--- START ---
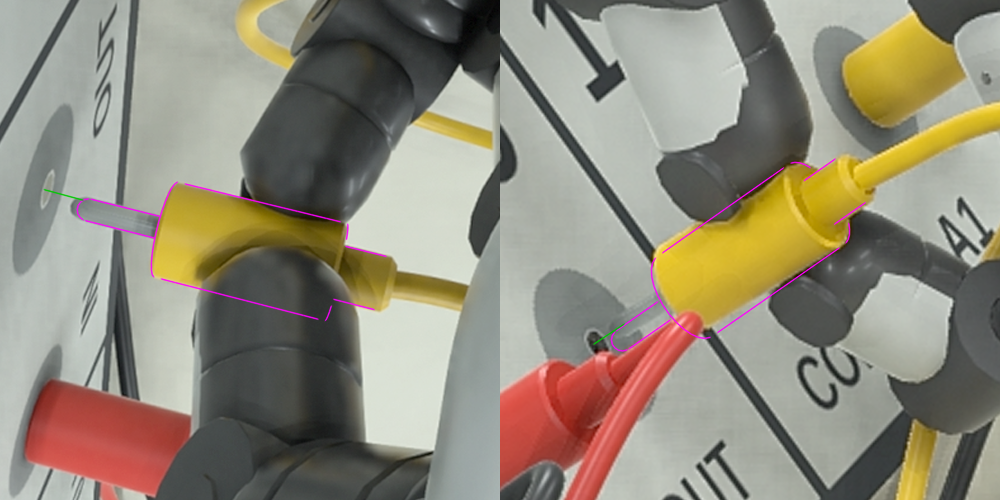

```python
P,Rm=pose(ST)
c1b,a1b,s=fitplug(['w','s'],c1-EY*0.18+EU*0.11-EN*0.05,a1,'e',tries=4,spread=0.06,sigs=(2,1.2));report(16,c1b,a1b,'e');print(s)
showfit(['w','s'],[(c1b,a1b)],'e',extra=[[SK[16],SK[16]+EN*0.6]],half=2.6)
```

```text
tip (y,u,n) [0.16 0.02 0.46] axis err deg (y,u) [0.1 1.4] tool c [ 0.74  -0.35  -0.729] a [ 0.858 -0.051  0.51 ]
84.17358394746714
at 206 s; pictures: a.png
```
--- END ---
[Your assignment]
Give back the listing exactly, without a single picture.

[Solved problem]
```python
P,Rm=pose(ST)
c1b,a1b,s=fitplug(['w','s'],c1-EY*0.18+EU*0.11-EN*0.05,a1,'e',tries=4,spread=0.06,sigs=(2,1.2));report(16,c1b,a1b,'e');print(s)
showfit(['w','s'],[(c1b,a1b)],'e',extra=[[SK[16],SK[16]+EN*0.6]],half=2.6)
```

```text
tip (y,u,n) [0.16 0.02 0.46] axis err deg (y,u) [0.1 1.4] tool c [ 0.74  -0.35  -0.729] a [ 0.858 -0.051  0.51 ]
84.17358394746714
at 206 s; pictures: a.png
```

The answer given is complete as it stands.